From the first line on Jana Horn’s eponymous third album, “nothing prepares you for this, or is a cure,” the tone is set for a record that is enunciated as it is open. Akin to the desert landscape where it was recorded—Sonic Ranch, in west Texas—the work’s dry production and use of silence, ringing guitar and discordant flute, has a vitality calling back to early Cat Power/Moon Pix.
Recorded essentially as a trio with Adam Jones and Jade Guterman—how the New York-based band performs—this ten-song album has Horn’s spoken-sung, stark vocals in useful conflict with the melodic, earworm quality of Guterman’s bass, and Jones’ jazz and punk-influenced approach to drums. The flute and clarinet of Adelyn Strei diverges and coalesces, spirit-like (“Go on, move your body,” “Untitled (Cig)”), while pianist Miles Hewitt grounds, sometimes with a single note repeated, like a hammer on a nail (“All in bet”). This third iteration from Horn reveals the artist at perhaps her most distilled and resourceful, hitting on a feeling with a touch.
Jana said about the album: “This album comes mostly from my first year of living in New York. There’s some bleed over from leaving Charlottesville, where I’d been in a graduate program for writing. And then there’s “Go on, move your body,” written in the Optimism days, before it was reissued by No Quarter. I can see how the conditions of my life may have caused this song to resurface, but it wasn’t a conscious decision then. It just felt like it was time, or something. To be reiterated.

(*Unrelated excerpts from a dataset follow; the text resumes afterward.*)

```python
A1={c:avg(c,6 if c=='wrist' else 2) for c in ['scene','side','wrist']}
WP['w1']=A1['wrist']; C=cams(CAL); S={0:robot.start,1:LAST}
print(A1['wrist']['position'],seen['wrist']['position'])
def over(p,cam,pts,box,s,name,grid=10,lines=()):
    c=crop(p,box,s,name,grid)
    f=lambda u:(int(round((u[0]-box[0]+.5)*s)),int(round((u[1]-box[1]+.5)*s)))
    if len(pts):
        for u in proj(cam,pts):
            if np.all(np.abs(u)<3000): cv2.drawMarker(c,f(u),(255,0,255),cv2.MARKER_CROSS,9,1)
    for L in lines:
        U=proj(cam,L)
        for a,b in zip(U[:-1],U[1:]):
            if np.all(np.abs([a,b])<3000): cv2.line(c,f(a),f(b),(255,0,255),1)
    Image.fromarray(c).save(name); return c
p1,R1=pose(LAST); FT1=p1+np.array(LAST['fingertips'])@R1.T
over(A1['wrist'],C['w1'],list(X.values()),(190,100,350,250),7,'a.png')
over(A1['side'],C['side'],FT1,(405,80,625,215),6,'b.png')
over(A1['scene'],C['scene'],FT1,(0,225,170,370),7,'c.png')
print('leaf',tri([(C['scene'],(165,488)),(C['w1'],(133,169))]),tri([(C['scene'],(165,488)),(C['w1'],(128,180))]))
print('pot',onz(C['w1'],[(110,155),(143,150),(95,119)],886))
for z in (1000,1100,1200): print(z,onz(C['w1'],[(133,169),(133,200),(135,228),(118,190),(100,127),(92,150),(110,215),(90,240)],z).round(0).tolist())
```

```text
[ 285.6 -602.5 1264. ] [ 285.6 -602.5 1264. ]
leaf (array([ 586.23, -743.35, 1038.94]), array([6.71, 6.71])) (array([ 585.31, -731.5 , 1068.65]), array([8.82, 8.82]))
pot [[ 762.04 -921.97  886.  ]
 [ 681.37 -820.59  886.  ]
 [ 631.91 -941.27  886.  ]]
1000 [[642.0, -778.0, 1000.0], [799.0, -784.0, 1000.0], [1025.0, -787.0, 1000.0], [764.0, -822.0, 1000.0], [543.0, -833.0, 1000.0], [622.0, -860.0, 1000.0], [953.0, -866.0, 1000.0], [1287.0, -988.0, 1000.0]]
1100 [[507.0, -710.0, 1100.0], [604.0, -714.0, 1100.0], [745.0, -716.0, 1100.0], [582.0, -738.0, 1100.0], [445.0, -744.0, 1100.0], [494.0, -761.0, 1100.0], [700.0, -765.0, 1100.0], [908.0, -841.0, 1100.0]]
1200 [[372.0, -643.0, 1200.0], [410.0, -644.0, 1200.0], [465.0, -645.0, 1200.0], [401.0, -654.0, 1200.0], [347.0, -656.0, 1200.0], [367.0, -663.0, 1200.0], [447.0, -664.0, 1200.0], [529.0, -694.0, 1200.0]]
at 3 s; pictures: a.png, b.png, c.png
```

Moving to New York after graduation had felt almost too right, like an arranged marriage. I was pretty unhappy for a while. My life was still in Virginia, where my friends were, in Texas, where my mother was learning to live again after years of being passed from one hospital to the next, like a crime no one wanted to be responsible for. I drifted through the city in pajamas, at midday. I wasn’t the only one. I saw real people painting (with paintbrushes) murals advertising iPhones, finding it funny to hump barstools, looking everywhere for their stolen cars, as though they had only been hiding. There’s a city marshal who once had a car towed with a child inside.”